EMA - The Future's Void

Cover, EMA, The Future’s Void (2014).

These reviews seem to make two assumptions about EMA’s work that might not be borne out by a close analysis. Firstly, that Past Life Martyred Saints is ‘confessional’, and secondly, that The Future’s Void is, by contrast, aiming to be an Important Album that speaks about Big Issues. While there is little doubt that Past Life Martyred Saints is based on the details of Anderson’s own life story—growing up in a midwestern ‘red state’, the angst of being alienated from all of the guns and bibles, the disappointment of discovering that life in cosmopolitan California is its own kind of purgatory—the aim of her music is not only confessional, but also to connect to her audience. Or, as she put it in a recent interview with the Quietus, “I just try and think of someone who might need to hear what I am saying. I will try and tell my story and perhaps someone will feel less ashamed to have similar feelings.” Such a sentiment might explain why so much of Past Life Martyred Saints oscillates between Anderson’s first person narration and a second person to whom many of the songs are addressed: it’s not just about her, it’s about all of us.

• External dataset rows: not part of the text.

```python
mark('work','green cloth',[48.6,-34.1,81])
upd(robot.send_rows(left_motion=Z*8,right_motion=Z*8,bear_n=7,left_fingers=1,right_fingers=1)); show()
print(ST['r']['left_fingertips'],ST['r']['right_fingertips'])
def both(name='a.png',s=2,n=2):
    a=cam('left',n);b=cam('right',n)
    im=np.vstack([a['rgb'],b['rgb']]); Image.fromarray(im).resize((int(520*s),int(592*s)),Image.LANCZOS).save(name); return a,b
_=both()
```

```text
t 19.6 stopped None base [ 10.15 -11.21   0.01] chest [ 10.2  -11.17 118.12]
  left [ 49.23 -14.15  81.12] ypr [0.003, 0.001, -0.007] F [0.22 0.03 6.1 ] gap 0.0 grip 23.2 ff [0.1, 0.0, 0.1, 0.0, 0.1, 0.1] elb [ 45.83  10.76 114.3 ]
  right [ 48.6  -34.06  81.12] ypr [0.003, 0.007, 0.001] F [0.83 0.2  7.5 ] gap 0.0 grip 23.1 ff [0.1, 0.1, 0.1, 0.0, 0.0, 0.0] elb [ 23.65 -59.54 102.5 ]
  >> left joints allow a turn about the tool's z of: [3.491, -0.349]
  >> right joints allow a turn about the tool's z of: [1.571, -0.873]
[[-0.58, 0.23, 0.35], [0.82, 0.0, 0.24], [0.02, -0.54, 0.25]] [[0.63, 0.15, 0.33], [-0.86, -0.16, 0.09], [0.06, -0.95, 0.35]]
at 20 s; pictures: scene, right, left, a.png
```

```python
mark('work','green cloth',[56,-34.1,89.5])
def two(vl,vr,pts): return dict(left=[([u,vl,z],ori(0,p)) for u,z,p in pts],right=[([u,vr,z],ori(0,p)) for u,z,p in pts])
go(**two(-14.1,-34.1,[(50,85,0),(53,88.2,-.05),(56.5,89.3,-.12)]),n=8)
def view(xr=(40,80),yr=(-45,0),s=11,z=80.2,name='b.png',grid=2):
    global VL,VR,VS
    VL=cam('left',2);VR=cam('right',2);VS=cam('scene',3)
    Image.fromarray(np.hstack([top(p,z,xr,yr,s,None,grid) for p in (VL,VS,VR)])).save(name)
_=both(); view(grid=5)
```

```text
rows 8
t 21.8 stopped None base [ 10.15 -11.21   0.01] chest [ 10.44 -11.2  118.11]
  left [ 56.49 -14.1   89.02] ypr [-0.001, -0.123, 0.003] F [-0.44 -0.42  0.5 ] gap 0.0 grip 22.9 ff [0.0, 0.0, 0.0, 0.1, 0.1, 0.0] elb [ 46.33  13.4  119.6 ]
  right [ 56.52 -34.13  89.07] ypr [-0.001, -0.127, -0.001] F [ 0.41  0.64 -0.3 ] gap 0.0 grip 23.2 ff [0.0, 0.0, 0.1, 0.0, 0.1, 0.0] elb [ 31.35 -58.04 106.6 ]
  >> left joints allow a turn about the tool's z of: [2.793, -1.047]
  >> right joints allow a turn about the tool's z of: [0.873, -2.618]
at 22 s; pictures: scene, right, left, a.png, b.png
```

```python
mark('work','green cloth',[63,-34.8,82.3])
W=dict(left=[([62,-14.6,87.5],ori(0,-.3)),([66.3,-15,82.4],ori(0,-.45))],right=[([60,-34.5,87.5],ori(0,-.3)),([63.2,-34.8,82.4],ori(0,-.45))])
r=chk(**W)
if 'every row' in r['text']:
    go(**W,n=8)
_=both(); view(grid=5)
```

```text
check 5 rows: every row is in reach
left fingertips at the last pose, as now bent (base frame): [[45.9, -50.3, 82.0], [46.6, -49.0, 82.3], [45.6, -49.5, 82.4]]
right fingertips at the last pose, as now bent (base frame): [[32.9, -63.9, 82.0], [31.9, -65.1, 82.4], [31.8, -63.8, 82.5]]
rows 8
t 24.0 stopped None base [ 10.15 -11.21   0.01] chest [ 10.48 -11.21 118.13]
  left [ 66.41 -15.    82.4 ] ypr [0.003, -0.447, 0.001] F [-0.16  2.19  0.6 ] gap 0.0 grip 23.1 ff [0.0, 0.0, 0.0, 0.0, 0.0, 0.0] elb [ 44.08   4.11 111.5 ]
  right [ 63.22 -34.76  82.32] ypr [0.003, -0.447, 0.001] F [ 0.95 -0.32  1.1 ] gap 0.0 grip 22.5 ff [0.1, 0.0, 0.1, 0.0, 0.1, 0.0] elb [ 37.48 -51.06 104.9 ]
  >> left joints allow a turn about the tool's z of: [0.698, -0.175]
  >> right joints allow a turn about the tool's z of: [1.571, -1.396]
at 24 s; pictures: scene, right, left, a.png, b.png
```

In this light, The Future’s Void’s lyrical focus on the corrosive effects of technology isn’t a sudden shift from the confessional to Big Picture themes; rather, it’s an acknowledgement of how much digital technologies have become part of the fabric of our lives. There’s something weirdly schoolmarm-ish about music critics—all writing for online-only outlets, no less—upbraiding Anderson for using ‘interwebs’ in a song, as though the word has never escaped their lips in everyday conversation.

EMA, ‘So Blonde’ (2014).

By the same token, when Anderson does say something like “Makin a living off of takin selfies”, it doesn’t come off as an awkward attempt at topicality because the line, in context, is not about narcissism but rather about every individual’s accommodations with and resistance to power: “I know the way they pray and they blame / it’s been the same for ages and ages and ages.” The subject here is explicitly not some kind of techno-dystopian vision of digital narcissism but rather a more nuanced take on how digital technologies enable some terrible tendencies that have been with our species for a long time.

The more I listen to Anderson’s music, the more I’m struck by the fact that she’s not looking to confess—a process which, as Michel Foucault argues in his History of Sexuality, creates the subject and blinds them to the power structures that encourage confession. Rather, she’s attempting something far more difficult: a kind of radical honesty, a fidelity to a core emotional truth without necessarily spilling her guts about the small details. Or, as she puts it on The Future’s Void’s ‘3Jane’, “I don’t want to sell you anything / I don’t want to put myself out / and turn it into a refrain / it’s all just a big advertising campaign.”

EMA, The Future’s Void (2014).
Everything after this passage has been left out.